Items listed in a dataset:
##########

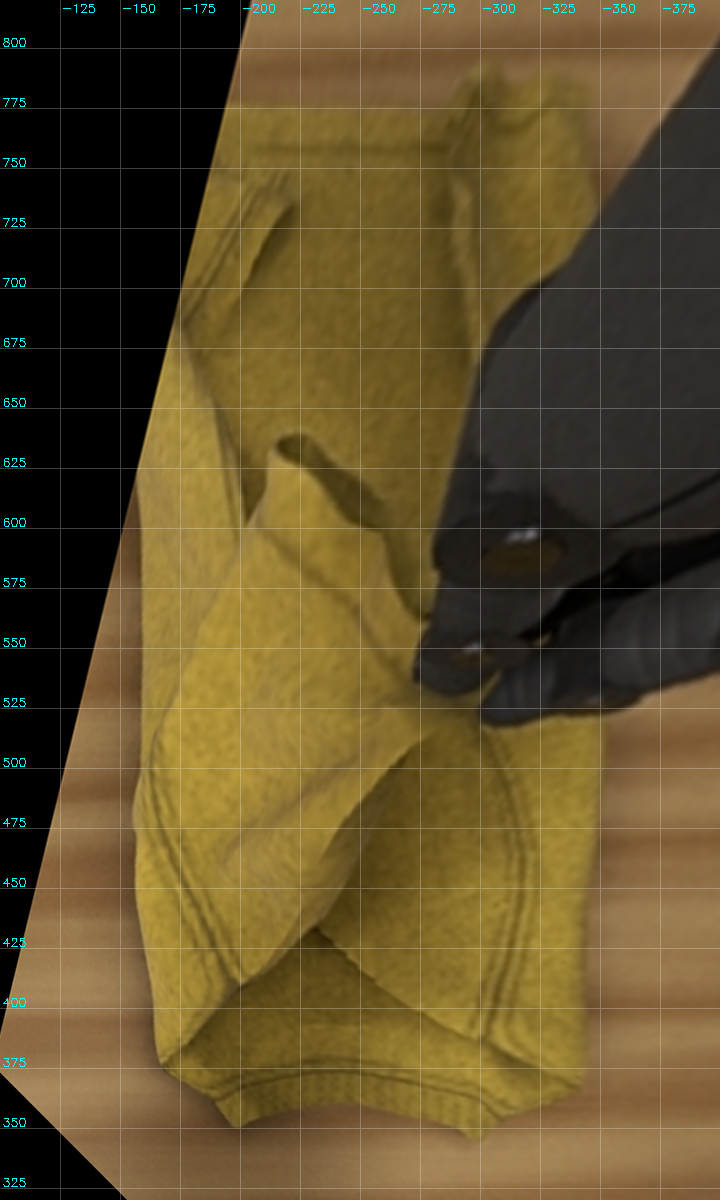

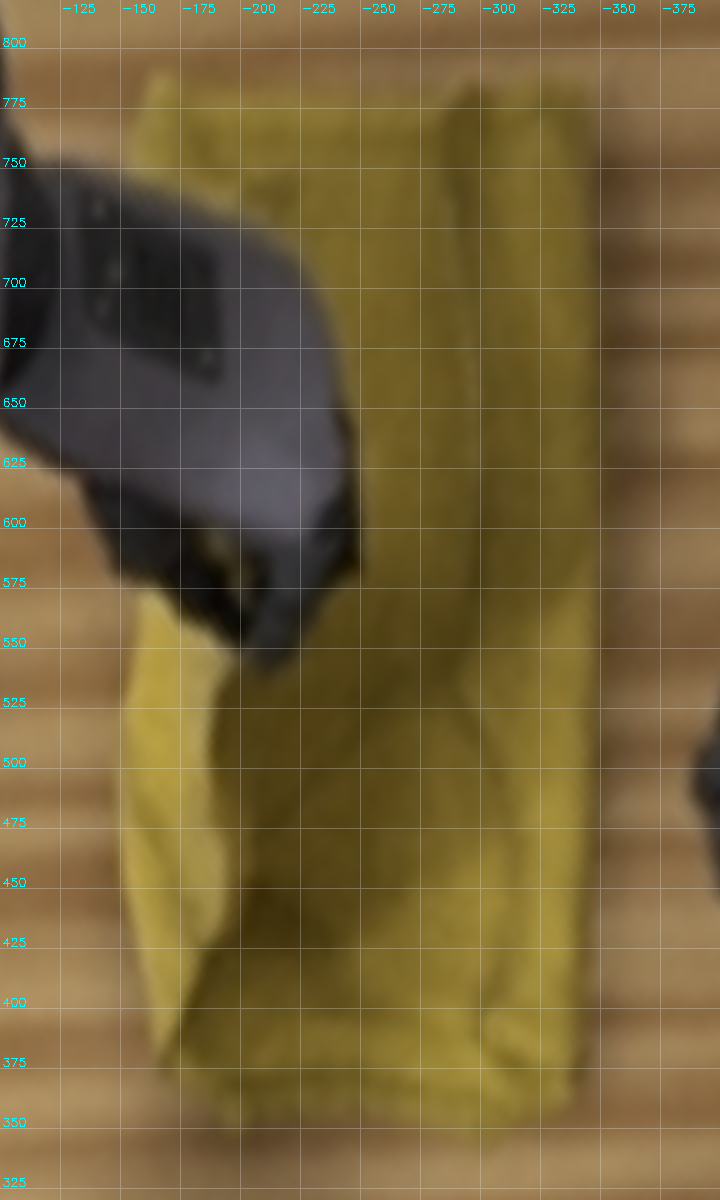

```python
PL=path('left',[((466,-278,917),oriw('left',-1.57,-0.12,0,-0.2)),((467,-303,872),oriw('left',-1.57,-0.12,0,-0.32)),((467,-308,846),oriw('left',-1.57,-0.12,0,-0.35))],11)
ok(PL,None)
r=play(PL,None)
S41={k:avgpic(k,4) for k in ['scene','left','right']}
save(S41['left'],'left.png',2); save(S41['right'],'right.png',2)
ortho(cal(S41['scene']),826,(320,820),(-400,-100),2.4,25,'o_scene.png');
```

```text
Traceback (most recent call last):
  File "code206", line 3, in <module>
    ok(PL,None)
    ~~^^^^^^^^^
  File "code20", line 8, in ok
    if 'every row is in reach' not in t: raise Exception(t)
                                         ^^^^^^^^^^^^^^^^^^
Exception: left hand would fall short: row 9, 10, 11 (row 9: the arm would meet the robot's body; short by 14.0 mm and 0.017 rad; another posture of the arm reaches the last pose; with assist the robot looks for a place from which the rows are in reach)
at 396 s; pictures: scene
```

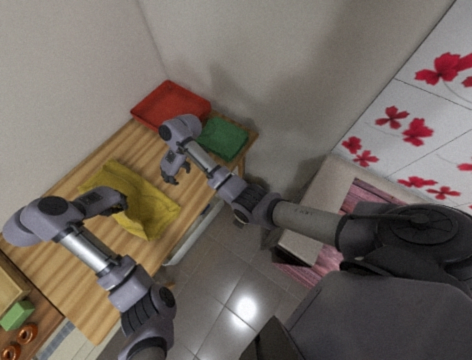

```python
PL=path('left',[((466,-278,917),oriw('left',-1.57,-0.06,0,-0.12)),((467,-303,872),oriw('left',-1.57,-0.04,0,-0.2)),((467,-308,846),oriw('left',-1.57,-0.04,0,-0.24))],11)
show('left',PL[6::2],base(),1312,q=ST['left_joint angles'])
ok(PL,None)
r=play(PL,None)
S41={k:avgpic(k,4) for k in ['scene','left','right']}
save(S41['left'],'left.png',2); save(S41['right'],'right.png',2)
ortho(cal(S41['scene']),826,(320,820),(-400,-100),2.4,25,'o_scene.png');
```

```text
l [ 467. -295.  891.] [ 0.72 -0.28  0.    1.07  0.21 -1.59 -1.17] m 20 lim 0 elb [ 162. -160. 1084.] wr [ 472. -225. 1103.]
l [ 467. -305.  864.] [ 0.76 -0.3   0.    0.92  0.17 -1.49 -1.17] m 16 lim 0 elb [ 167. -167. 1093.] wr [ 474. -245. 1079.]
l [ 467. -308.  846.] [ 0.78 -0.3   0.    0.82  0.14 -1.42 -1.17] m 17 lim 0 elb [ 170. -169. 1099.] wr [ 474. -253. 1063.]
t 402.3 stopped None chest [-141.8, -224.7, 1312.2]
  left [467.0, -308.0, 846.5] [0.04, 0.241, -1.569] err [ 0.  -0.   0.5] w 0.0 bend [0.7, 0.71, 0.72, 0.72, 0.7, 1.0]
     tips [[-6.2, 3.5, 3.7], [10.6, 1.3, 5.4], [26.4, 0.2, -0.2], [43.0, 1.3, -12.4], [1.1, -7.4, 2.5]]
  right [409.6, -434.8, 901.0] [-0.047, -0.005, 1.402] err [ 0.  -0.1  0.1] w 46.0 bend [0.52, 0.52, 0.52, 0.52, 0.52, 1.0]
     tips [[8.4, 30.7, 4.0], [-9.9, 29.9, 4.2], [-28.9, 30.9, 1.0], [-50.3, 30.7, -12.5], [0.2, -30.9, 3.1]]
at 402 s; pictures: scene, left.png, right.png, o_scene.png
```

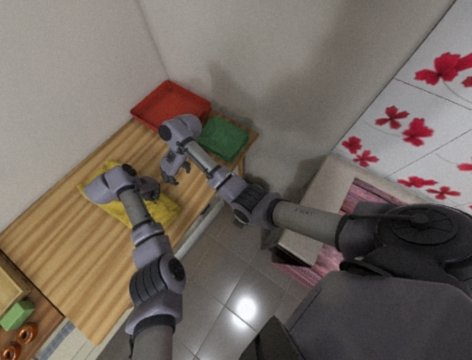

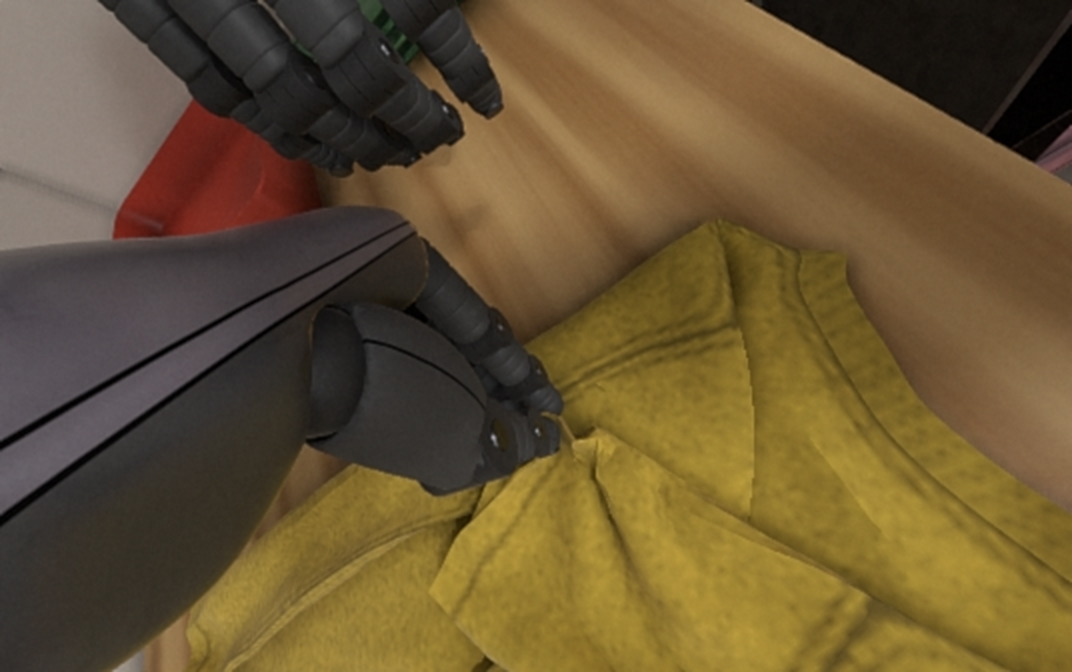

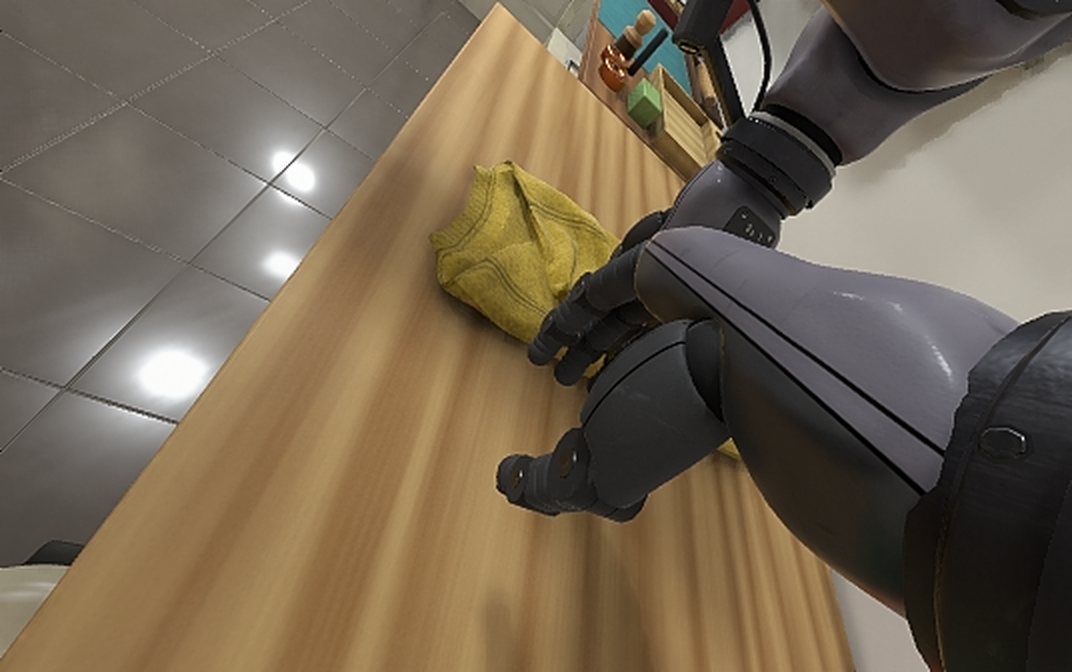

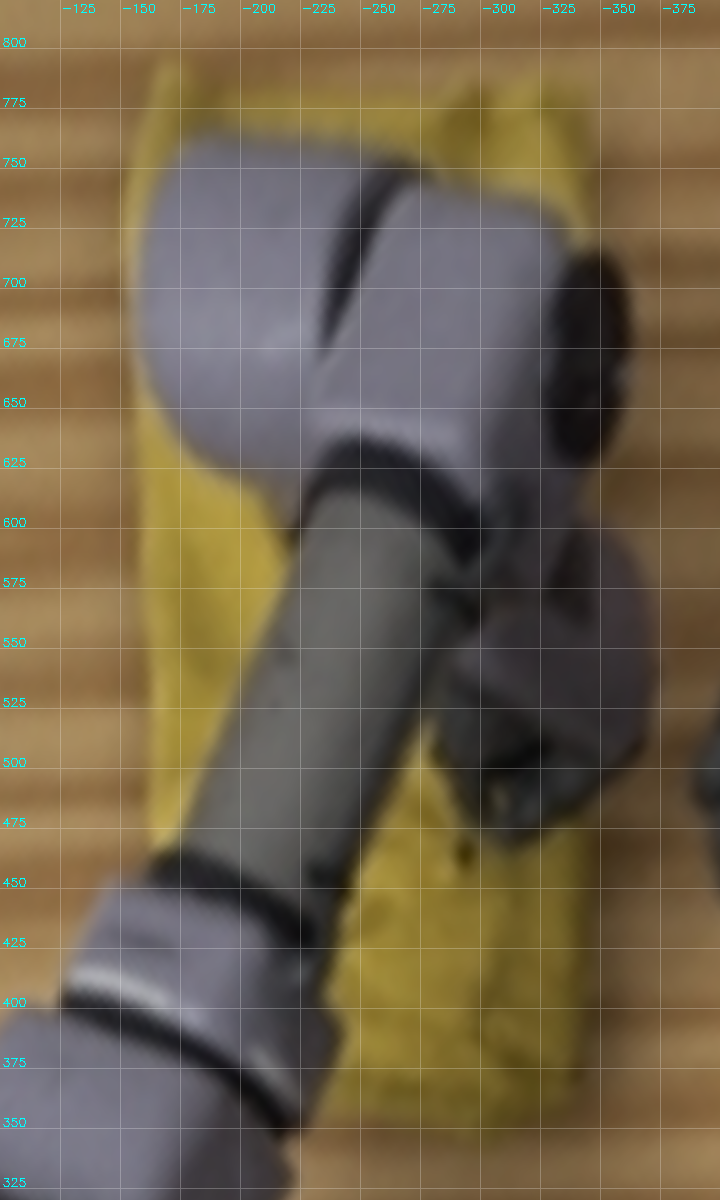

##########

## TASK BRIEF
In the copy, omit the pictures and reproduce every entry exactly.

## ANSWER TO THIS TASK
```python
PL=path('left',[((466,-278,917),oriw('left',-1.57,-0.12,0,-0.2)),((467,-303,872),oriw('left',-1.57,-0.12,0,-0.32)),((467,-308,846),oriw('left',-1.57,-0.12,0,-0.35))],11)
ok(PL,None)
r=play(PL,None)
S41={k:avgpic(k,4) for k in ['scene','left','right']}
save(S41['left'],'left.png',2); save(S41['right'],'right.png',2)
ortho(cal(S41['scene']),826,(320,820),(-400,-100),2.4,25,'o_scene.png');
```

```text
Traceback (most recent call last):
  File "code206", line 3, in <module>
    ok(PL,None)
    ~~^^^^^^^^^
  File "code20", line 8, in ok
    if 'every row is in reach' not in t: raise Exception(t)
                                         ^^^^^^^^^^^^^^^^^^
Exception: left hand would fall short: row 9, 10, 11 (row 9: the arm would meet the robot's body; short by 14.0 mm and 0.017 rad; another posture of the arm reaches the last pose; with assist the robot looks for a place from which the rows are in reach)
at 396 s; pictures: scene
```


```python
PL=path('left',[((466,-278,917),oriw('left',-1.57,-0.06,0,-0.12)),((467,-303,872),oriw('left',-1.57,-0.04,0,-0.2)),((467,-308,846),oriw('left',-1.57,-0.04,0,-0.24))],11)
show('left',PL[6::2],base(),1312,q=ST['left_joint angles'])
ok(PL,None)
r=play(PL,None)
S41={k:avgpic(k,4) for k in ['scene','left','right']}
save(S41['left'],'left.png',2); save(S41['right'],'right.png',2)
ortho(cal(S41['scene']),826,(320,820),(-400,-100),2.4,25,'o_scene.png');
```

```text
l [ 467. -295.  891.] [ 0.72 -0.28  0.    1.07  0.21 -1.59 -1.17] m 20 lim 0 elb [ 162. -160. 1084.] wr [ 472. -225. 1103.]
l [ 467. -305.  864.] [ 0.76 -0.3   0.    0.92  0.17 -1.49 -1.17] m 16 lim 0 elb [ 167. -167. 1093.] wr [ 474. -245. 1079.]
l [ 467. -308.  846.] [ 0.78 -0.3   0.    0.82  0.14 -1.42 -1.17] m 17 lim 0 elb [ 170. -169. 1099.] wr [ 474. -253. 1063.]
t 402.3 stopped None chest [-141.8, -224.7, 1312.2]
  left [467.0, -308.0, 846.5] [0.04, 0.241, -1.569] err [ 0.  -0.   0.5] w 0.0 bend [0.7, 0.71, 0.72, 0.72, 0.7, 1.0]
     tips [[-6.2, 3.5, 3.7], [10.6, 1.3, 5.4], [26.4, 0.2, -0.2], [43.0, 1.3, -12.4], [1.1, -7.4, 2.5]]
  right [409.6, -434.8, 901.0] [-0.047, -0.005, 1.402] err [ 0.  -0.1  0.1] w 46.0 bend [0.52, 0.52, 0.52, 0.52, 0.52, 1.0]
     tips [[8.4, 30.7, 4.0], [-9.9, 29.9, 4.2], [-28.9, 30.9, 1.0], [-50.3, 30.7, -12.5], [0.2, -30.9, 3.1]]
at 402 s; pictures: scene, left.png, right.png, o_scene.png
```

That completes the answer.